As organizations navigate the digital landscape, protecting sensitive data from breaches and insider threats, while adhering to regulatory compliance, has become a paramount concern. As more and more data is migrated to the cloud, the challenges of maintaining visibility, security, and governance over that data have become increasingly complex.

In this blog, we will delve into three of the top challenges organizations face as they strive to protect their data, and how Zscaler can help reduce risk while also increasing productivity.

 

Challenges:

1. Enabling cloud app productivity while reducing risk

In today’s digital world, there is an increasing emphasis on user productivity and collaboration. This means users can work from anywhere and have the ability to access and share data as needed. 

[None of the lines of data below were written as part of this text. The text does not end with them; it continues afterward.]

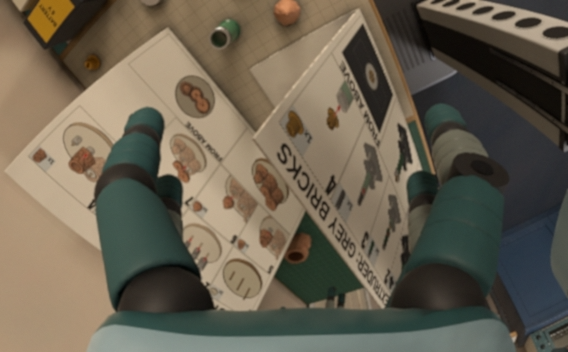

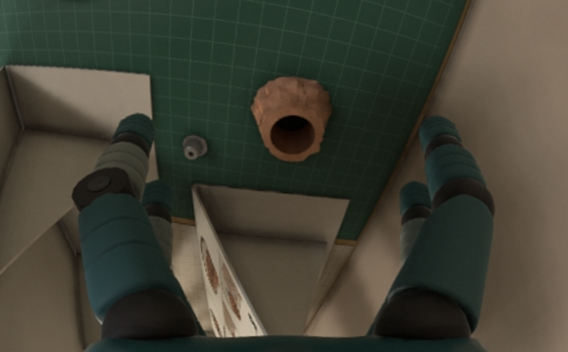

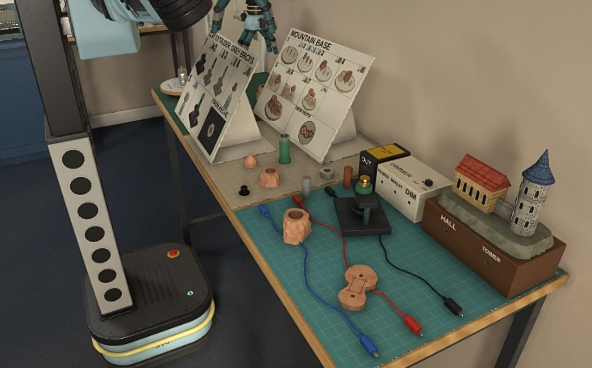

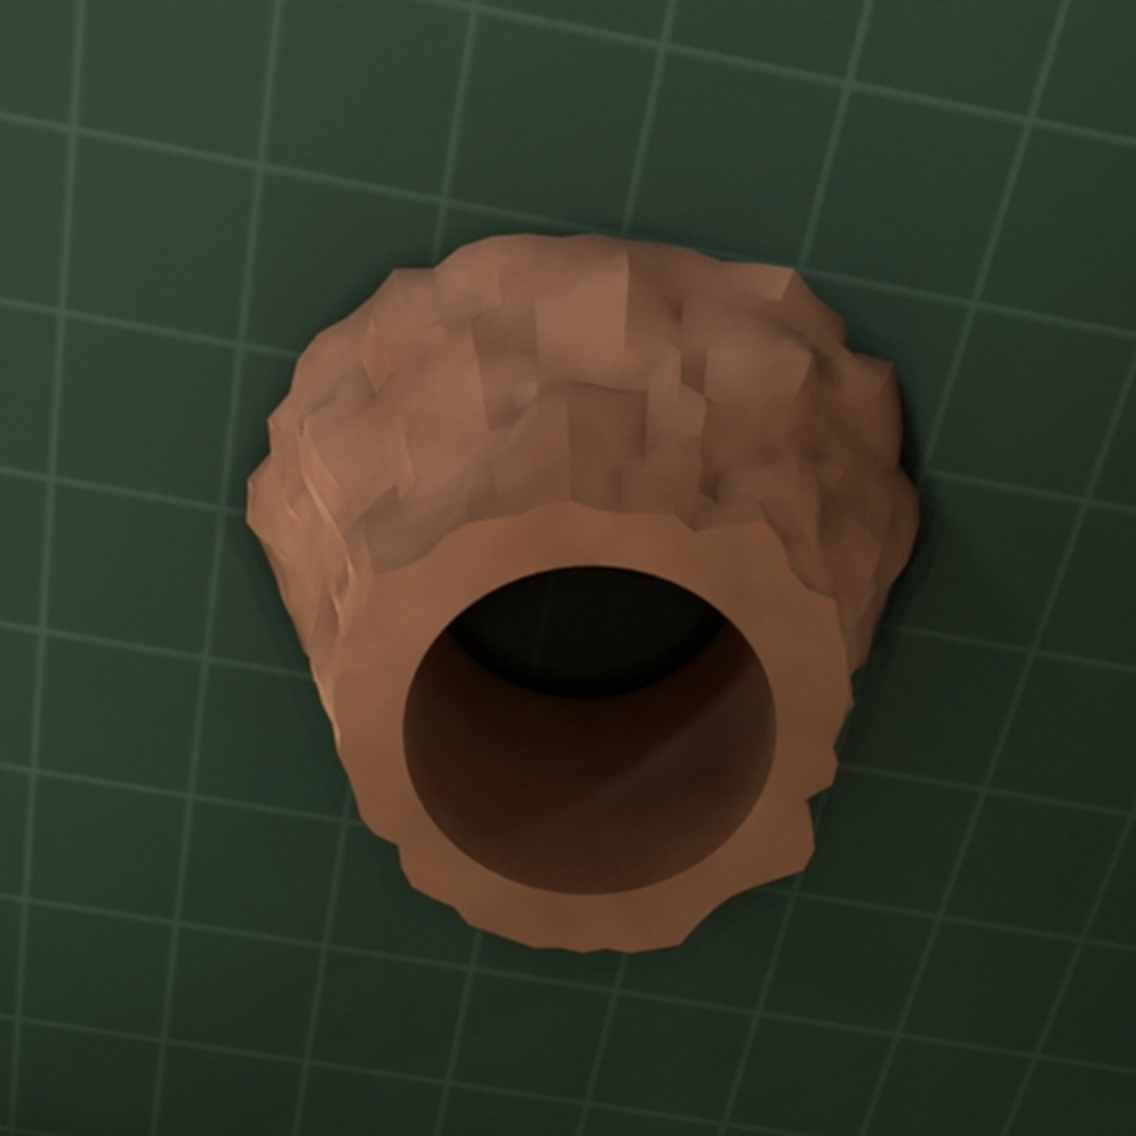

This presents a big challenge to IT teams: how to enable the best user experience without compromising security. With data widely distributed and accessible over the internet, legacy data center security just can’t keep up. They need a more modern way to secure these connections and data.   Data protection technologies like DLP or CASB are an important ingredient to this challenge. 

 

2. Preventing accidental data exfiltration

Accidental data exfiltration is another big challenge when it comes to data protection. Users often forget security best practices and cause accidental data exfiltration. 

One of the biggest examples is the GitHub credential exposure problem. There have been numerous cases where developers inadvertently include sensitive information—such as passwords, API keys, and other credentials—to a GitHub repository. Once the sensitive information is on GitHub, it can be easily discovered by bad actors using automated tools, who can then use the credentials for malicious purposes such as accessing sensitive data, stealing identities, or launching attacks on other systems.

Another issue is collaboration on SaaS applications. SaaS data can be easily shared with unauthorized users. It takes literally two clicks to share SaaS data at rest, which can cause users to accidentally share sensitive data.

 

3. Protecting data from insider threats

Insider threats can pose a significant risk to organizations, as insiders (employees, partners, contractors, etc.) have authorized access to company systems and may have knowledge of the organization's policies and procedures. Insider threats can come from malicious users who want to steal the “secret sauce,” but are often simply due to user error.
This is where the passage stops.